Joel's Gilbert's new film, "Trump: The Art of the Insult," is on one level a hilarious trip down memory lane, especially for early Trump backers.
With minimal commentary, Gilbert shows Trump being Trump as he slices and dices his way through the Republican primaries and then somehow manages to outwit the deep state to beat Hillary Clinton in the general.
On another level, though, Gilbert's movie invites the viewer to consider "insult" as an art form and assess Trump as a practitioner of the art.
As someone who grew up in Newark, New Jersey, went to high school in New York City and spent much too much of my adolescence on inner city playgrounds, I have a certain instinctive appreciation of the art.
Having more confidence in my verbal gifts than in my pugilistic ones, I learned the art early and well. I also learned the rules of the game.
Trump, I saw, had a major advantage over his Republican rivals. They were playing under the timid guidelines established for Republicans by a media that generally despised them.
Trump was playing by New York City playground rules. He was more confident than he was skilled, but confidence goes a long way on the playground.

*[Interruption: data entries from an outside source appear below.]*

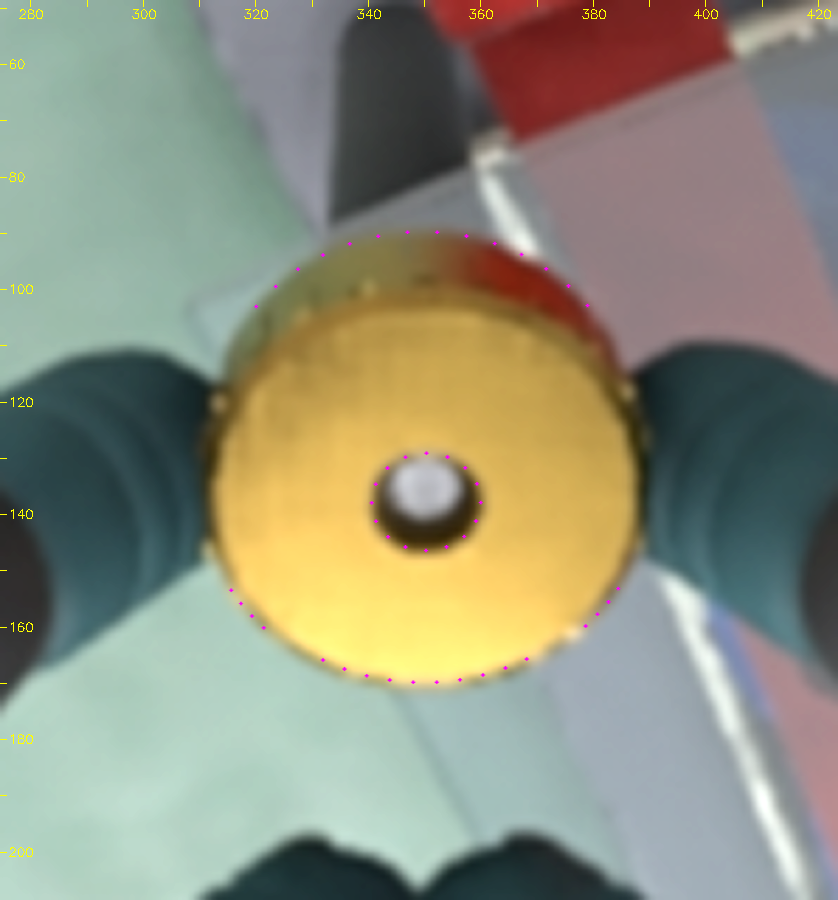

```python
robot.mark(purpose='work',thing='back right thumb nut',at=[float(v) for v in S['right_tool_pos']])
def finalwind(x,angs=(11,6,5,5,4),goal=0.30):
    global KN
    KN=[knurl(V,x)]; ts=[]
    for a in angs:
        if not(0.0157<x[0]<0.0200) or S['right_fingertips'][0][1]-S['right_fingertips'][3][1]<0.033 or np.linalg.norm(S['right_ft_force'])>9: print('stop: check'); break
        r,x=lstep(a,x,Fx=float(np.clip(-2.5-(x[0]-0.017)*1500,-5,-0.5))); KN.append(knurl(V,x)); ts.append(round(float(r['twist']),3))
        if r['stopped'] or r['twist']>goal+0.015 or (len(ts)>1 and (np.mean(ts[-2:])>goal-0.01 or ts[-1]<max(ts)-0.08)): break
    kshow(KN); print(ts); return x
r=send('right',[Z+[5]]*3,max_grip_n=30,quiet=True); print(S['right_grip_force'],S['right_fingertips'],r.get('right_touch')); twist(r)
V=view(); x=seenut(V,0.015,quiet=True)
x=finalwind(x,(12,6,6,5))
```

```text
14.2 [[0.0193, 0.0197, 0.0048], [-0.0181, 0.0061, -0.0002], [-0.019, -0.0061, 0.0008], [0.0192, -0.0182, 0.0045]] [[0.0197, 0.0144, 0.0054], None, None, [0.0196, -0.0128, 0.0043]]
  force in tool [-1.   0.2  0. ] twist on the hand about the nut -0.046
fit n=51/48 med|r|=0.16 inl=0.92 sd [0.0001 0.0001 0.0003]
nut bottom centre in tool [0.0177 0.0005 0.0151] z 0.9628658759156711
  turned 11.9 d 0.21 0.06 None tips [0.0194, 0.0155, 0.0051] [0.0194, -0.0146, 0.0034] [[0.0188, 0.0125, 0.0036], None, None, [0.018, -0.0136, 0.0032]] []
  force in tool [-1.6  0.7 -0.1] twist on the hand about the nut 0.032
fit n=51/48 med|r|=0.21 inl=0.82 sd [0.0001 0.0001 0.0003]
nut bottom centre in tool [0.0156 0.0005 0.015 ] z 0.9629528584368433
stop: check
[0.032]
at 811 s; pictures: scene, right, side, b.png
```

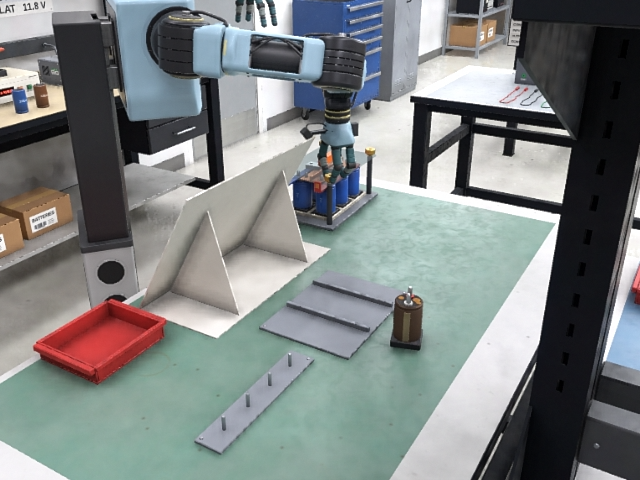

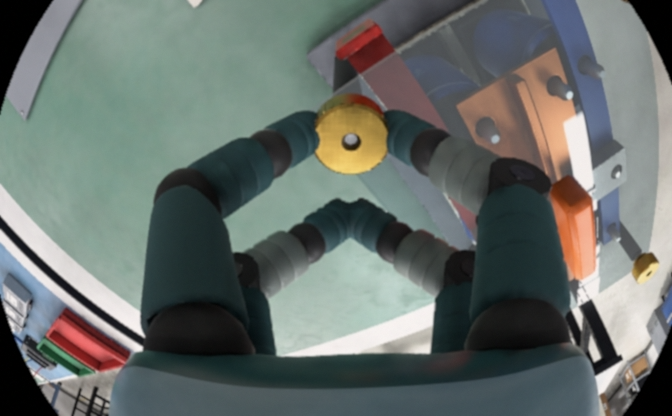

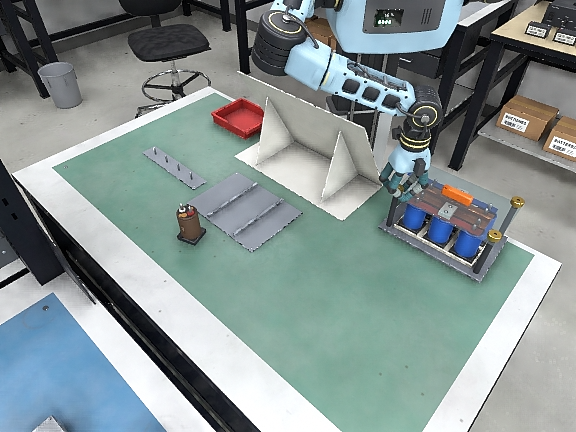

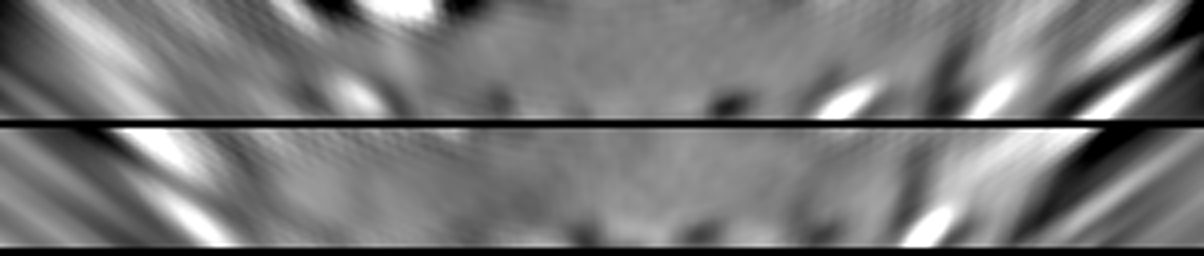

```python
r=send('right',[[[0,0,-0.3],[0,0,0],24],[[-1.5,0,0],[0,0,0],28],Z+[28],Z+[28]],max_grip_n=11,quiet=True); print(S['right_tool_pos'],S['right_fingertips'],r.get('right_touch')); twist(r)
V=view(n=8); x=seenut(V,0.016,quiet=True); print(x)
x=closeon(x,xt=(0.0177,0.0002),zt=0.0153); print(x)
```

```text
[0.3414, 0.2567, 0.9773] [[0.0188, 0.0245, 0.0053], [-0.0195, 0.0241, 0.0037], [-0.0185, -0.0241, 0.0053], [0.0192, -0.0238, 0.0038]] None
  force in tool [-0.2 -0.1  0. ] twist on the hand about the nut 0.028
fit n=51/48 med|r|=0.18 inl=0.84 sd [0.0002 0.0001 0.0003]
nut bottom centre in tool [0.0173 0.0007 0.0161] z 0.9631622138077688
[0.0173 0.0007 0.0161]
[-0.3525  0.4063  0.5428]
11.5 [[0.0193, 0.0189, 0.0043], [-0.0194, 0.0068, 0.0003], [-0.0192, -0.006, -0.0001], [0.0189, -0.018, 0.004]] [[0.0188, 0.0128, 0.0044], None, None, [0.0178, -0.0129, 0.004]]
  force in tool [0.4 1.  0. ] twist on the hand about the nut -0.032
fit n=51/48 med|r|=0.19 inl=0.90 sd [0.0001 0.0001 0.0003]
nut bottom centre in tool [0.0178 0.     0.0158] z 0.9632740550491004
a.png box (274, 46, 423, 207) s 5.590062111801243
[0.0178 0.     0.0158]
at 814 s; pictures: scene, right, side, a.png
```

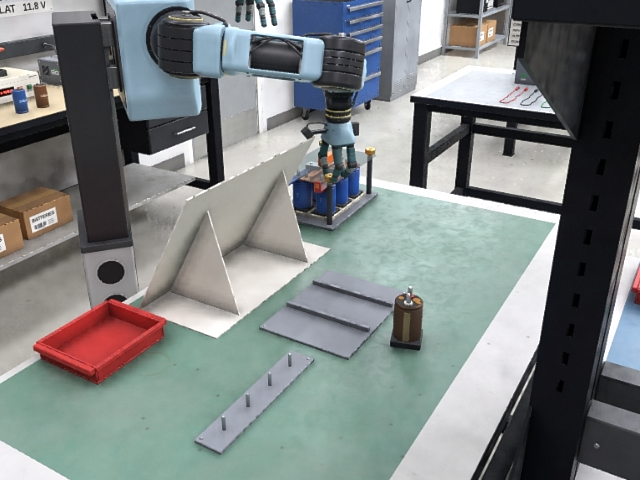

A week before Trump declared, I started a WND article with the sentence, "The Republican nominee for president will be that candidate who best understands there is no future in apologizing."
I did not even know Trump was running. By using the word "Mexicans" and "rapists" in the same paragraph in his campaign announcement, he violated the guidelines the media had established for Republicans.
This violation is not what jazzed his followers. What jazzed them and attracted new ones is that he refused to apologize.
The media have their own way of branding the enemy, no brand more potentially lethal than "racist," although "sexist" and "homophobic" have also worked well.
Trump ignored their branding and fought back. The media were – and still are – incapable of accepting this breach of etiquette.
As Gilbert masterfully shows, Trump then started not just insulting his primary opponents but branding them, none more successfully than he did Jeb Bush.
To insult effectively, you have to do it with a smile. You have to make it fun. You have to invite the audience in on the fun.
In a playground confrontation, you win when the onlookers laugh at your remarks. You're in for trouble if they instinctively say "ooooo" and start backing away.
Trump understood this where others did not, especially Bush. Trump's brand for Bush – "low energy Jeb" – was spot on. He identified Bush's weakness as a candidate and seized on it.
The insult worked particularly well because it crossed no line. Trump undermined Bush as a candidate but not as a man. With no gift at all for rejoinder, Bush responded by calling Trump a "jerk." Oooooo!
None of Trump's other branding insults in the primary were quite as effective. "Lyin Ted Cruz" took too much explaining and risked alienating Cruz's supporters. "Little Marco Rubio" was too personal and failed to address Rubio's weaknesses.
Rubio fought back playground style with his "small hands" remarks, but here he crossed a line into sexual innuendo that unsettled too many Republicans.
Much more effective was Trump's "crooked Hillary." The phrase worked for two reasons. One is that the word "crooked" is somewhat comical. The other is that even Hillary supporters suspected she was, in fact, crooked.
Then, too, crookedness is not something inherently female. Where Trump has gone astray is attacking women for their appearance – Carly Fiorina and Mika Brzezinski most notably.
To master the art of the insult one has to understand that females play by different rules. One rule is that looks are definitely off limits, especially matters of weight.
That does not mean that females are off limits. Trump's single most effective bit of personal branding is his "Pocahontas" riff on Sen. Elizabeth Warren.
To be sure, he did not conceive it. Conservatives have been using the phrase for years. The media simply ignored them.
They could not ignore Trump. When he called Warren "Pocahontas" they had to respond. They instinctively pulled out the race flag and ran it up the flagpole. No one other than their fellow travelers saluted.
Trump was calling Warren out on her obvious hypocrisy. Until he did, most ordinary Democrats were unaware that she had faked her way through her professional career as an imaginary Indian.
Now they know. Now they know too why Warren will never be president.
The jury is still out on "sh--hole." On the one level, it has prompted a great deal of fake outrage. On another level, it will make it very hard for anyone to use the phrase "developing nation" with a straight face in the foreseeable future.
Perhaps Trump's most successful branding insult – and the one that truly drives his media critics bonkers – is "fake news."
The media threw it at him, and he threw it right back at them, and it stuck because it was so true. That is the art of the insult in a nutshell.